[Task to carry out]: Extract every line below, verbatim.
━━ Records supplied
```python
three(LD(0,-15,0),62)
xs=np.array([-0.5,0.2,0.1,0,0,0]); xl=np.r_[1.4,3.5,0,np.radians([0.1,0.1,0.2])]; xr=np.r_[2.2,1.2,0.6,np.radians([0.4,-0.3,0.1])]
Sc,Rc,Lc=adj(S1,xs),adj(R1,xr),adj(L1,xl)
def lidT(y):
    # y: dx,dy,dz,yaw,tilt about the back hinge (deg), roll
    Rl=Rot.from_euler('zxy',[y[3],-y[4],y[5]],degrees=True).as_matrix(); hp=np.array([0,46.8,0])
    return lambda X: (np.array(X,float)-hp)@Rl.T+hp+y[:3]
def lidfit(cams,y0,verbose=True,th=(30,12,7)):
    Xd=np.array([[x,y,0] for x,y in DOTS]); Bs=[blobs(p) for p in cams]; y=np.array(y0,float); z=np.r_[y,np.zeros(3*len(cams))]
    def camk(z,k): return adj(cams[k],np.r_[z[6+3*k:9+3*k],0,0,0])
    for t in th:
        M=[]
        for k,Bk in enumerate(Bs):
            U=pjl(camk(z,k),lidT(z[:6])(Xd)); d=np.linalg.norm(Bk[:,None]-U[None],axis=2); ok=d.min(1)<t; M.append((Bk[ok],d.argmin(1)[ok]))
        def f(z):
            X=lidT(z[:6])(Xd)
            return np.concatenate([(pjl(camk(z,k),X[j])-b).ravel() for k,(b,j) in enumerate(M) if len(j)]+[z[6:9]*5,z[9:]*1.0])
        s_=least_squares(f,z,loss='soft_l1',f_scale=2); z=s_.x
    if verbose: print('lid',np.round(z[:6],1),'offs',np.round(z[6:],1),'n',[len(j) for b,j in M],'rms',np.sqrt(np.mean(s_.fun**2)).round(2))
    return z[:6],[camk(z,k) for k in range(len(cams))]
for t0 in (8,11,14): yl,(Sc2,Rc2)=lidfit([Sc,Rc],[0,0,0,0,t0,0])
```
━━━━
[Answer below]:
```python
three(LD(0,-15,0),62)
xs=np.array([-0.5,0.2,0.1,0,0,0]); xl=np.r_[1.4,3.5,0,np.radians([0.1,0.1,0.2])]; xr=np.r_[2.2,1.2,0.6,np.radians([0.4,-0.3,0.1])]
Sc,Rc,Lc=adj(S1,xs),adj(R1,xr),adj(L1,xl)
def lidT(y):
    # y: dx,dy,dz,yaw,tilt about the back hinge (deg), roll
    Rl=Rot.from_euler('zxy',[y[3],-y[4],y[5]],degrees=True).as_matrix(); hp=np.array([0,46.8,0])
    return lambda X: (np.array(X,float)-hp)@Rl.T+hp+y[:3]
def lidfit(cams,y0,verbose=True,th=(30,12,7)):
    Xd=np.array([[x,y,0] for x,y in DOTS]); Bs=[blobs(p) for p in cams]; y=np.array(y0,float); z=np.r_[y,np.zeros(3*len(cams))]
    def camk(z,k): return adj(cams[k],np.r_[z[6+3*k:9+3*k],0,0,0])
    for t in th:
        M=[]
        for k,Bk in enumerate(Bs):
            U=pjl(camk(z,k),lidT(z[:6])(Xd)); d=np.linalg.norm(Bk[:,None]-U[None],axis=2); ok=d.min(1)<t; M.append((Bk[ok],d.argmin(1)[ok]))
        def f(z):
            X=lidT(z[:6])(Xd)
            return np.concatenate([(pjl(camk(z,k),X[j])-b).ravel() for k,(b,j) in enumerate(M) if len(j)]+[z[6:9]*5,z[9:]*1.0])
        s_=least_squares(f,z,loss='soft_l1',f_scale=2); z=s_.x
    if verbose: print('lid',np.round(z[:6],1),'offs',np.round(z[6:],1),'n',[len(j) for b,j in M],'rms',np.sqrt(np.mean(s_.fun**2)).round(2))
    return z[:6],[camk(z,k) for k in range(len(cams))]
for t0 in (8,11,14): yl,(Sc2,Rc2)=lidfit([Sc,Rc],[0,0,0,0,t0,0])
```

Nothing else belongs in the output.